The following guidelines can help you make sure your bulk data is formatted correctly.

  • Your input data must be in a CSV (comma-separated values) file.

  • The first row of your CSV file must contain your column headers. Don't enclose headers in quotation marks (").

  • Make sure you have the required fields for your dataset type and make sure that their names align with Amazon Personalize requirements. For example, your Items data might have a column called ITEM_IDENTIFICATION_NUMBER with IDs for each of your items. To use this column as an ITEM_ID field, rename the column to ITEM_ID. If you use Data Wrangler to format your data, you can use the Map columns for Amazon Personalize Data Wrangler transform to make sure your columns are named correctly.

    For information about required fields, see Schemas. For information about using Data Wrangler to prepare your data, see Preparing and importing data using Amazon SageMaker Data Wrangler.

  • The column header names in your CSV file must map to your schema.

  • Each record in your CSV file must be on a single line.

  • The data types in each column must map to your schema. If you use Data Wrangler to format your data, you can use the Data Wrangler transform Parse Value as Type to convert the data types.

  • TIMESTAMP and CREATION_TIMESTAMP data must be in UNIX epoch time format. For more information, see Timestamp data.

  • If your data includes any non-ASCII encoded characters, your CSV file must be encoded in UTF-8 format.

  • Makes sure you format any textual data as described in Unstructured text metadata.

  • Make sure you format impression data and categorical data as described in Formatting explicit impressions and Formatting categorical data.

For more information about bulk data formatting requirements for Amazon Personalize, see Data format guidelines.

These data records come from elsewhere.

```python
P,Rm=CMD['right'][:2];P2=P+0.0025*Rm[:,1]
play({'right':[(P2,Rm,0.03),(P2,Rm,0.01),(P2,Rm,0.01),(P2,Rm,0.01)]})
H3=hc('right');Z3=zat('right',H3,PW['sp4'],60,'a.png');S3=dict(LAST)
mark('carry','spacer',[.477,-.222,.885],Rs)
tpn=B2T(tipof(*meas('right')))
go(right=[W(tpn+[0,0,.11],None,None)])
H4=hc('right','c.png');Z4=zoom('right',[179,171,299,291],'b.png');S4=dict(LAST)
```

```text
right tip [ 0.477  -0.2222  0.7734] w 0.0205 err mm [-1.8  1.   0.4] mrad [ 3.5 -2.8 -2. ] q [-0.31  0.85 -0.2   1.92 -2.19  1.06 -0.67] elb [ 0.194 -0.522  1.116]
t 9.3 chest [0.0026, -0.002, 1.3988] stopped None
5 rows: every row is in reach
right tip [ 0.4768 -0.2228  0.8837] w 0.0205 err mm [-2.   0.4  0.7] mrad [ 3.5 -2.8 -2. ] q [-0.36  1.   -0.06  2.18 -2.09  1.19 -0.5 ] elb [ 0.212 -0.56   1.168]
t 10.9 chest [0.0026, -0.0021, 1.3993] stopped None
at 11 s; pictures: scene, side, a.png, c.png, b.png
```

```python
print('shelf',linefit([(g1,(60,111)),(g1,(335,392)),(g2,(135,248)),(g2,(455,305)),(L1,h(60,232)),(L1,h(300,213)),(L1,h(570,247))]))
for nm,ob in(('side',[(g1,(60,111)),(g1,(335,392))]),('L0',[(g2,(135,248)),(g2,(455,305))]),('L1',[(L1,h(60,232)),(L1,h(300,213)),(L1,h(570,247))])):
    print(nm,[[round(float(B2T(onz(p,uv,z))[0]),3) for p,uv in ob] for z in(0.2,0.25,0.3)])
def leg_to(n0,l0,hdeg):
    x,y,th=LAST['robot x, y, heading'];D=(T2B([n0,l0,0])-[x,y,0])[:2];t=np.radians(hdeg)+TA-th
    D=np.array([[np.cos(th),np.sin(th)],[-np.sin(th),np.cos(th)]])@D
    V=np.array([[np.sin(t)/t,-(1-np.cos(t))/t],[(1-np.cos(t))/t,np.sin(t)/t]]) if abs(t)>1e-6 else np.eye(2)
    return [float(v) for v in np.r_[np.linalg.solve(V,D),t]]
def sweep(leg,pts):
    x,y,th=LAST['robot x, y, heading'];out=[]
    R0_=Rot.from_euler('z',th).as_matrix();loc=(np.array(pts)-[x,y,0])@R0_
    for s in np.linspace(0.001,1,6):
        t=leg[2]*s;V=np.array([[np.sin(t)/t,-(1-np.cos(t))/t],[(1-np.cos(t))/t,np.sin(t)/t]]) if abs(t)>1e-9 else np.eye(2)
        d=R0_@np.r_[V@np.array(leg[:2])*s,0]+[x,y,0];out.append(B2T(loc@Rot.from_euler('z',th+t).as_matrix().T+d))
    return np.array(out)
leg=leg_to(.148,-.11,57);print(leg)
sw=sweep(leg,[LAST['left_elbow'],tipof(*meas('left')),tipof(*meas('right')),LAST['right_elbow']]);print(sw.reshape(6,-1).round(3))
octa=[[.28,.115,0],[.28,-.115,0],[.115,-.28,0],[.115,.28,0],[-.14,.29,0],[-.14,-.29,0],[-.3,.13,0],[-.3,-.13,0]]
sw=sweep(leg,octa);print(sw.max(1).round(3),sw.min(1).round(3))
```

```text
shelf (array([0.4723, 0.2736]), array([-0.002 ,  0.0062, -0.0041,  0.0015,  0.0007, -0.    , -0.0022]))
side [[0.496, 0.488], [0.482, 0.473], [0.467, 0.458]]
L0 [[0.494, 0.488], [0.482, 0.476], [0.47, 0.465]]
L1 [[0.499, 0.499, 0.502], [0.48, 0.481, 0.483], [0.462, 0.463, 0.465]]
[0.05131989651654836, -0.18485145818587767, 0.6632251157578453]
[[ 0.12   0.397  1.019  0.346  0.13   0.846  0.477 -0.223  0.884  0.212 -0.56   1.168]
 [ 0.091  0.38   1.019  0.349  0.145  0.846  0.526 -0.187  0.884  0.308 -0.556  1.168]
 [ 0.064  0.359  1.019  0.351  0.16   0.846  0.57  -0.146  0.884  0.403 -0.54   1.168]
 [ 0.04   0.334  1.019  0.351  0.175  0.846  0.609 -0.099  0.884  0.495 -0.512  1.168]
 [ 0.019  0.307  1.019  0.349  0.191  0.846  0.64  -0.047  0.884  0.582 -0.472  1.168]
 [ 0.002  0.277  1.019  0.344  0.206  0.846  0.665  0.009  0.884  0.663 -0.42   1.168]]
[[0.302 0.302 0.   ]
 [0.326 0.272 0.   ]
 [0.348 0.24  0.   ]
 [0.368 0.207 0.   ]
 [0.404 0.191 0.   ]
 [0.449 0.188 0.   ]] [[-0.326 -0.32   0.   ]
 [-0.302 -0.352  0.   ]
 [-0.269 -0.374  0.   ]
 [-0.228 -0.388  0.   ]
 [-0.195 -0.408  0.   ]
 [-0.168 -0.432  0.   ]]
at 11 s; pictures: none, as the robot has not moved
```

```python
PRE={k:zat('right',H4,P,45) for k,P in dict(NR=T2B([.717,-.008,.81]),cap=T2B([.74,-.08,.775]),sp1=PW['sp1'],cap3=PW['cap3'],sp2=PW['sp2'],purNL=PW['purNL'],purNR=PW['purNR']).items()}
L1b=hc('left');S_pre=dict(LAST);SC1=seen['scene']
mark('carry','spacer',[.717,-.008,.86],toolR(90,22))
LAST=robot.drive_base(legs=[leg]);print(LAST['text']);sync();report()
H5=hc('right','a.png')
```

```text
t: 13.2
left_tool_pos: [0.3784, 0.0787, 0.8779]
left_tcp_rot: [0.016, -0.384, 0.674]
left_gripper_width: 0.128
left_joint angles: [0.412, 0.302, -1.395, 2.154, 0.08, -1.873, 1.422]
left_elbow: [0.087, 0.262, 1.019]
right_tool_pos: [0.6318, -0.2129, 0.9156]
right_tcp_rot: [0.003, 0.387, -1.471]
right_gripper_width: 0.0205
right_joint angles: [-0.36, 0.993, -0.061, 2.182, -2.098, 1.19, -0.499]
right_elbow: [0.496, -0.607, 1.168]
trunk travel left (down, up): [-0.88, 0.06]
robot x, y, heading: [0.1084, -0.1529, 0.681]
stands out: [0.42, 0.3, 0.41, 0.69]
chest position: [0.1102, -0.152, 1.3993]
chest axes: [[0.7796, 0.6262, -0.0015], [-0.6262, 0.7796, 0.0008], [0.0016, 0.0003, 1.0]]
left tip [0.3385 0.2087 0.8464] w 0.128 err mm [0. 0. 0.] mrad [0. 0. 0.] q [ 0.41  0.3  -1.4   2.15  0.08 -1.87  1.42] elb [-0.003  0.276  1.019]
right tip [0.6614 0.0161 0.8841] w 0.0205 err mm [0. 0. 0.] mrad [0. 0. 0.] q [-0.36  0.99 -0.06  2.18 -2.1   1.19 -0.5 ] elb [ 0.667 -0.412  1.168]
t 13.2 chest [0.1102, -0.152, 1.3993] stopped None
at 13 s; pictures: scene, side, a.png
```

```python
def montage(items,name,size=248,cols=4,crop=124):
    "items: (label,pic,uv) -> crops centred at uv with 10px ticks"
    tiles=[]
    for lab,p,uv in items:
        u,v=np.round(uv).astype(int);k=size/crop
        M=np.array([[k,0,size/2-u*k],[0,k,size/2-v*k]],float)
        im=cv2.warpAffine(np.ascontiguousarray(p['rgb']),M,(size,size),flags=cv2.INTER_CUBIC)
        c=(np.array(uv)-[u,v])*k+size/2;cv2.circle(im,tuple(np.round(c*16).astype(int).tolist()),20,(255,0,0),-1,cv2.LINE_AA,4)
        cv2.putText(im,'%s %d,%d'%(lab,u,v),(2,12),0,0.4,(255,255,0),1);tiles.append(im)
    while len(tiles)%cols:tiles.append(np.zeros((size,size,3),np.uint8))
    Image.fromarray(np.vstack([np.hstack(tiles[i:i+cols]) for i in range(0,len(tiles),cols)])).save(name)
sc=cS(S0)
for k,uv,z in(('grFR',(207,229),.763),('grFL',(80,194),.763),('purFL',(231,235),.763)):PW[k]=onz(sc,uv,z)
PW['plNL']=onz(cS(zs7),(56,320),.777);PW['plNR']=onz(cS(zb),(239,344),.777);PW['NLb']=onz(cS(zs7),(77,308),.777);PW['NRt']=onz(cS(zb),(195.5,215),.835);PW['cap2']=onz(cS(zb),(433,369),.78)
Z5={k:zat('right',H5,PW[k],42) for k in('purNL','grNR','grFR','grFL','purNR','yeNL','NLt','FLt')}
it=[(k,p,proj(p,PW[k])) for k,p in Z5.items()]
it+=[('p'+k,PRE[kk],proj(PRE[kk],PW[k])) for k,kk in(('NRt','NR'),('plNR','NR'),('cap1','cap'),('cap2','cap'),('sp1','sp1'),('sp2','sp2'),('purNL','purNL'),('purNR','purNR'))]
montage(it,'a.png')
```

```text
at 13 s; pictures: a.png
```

After you import data into an Amazon Personalize dataset, you can analyze it, export it to an Amazon S3 bucket, update it, or delete it by deleting the dataset. For more information, see Managing data.

If you already created a recommender or deployed a custom solution version with a campaign, how new bulk records influence recommendations depends on the domain use case or recipe that you use. For more information, see How new data influences real-time recommendations.

Filter updates for bulk records

Within 20 minutes of completing a bulk import, Amazon Personalize updates any filters you created in the dataset group with your new item and user data. This update allows Amazon Personalize to use the most recent data when filtering recommendations for your users.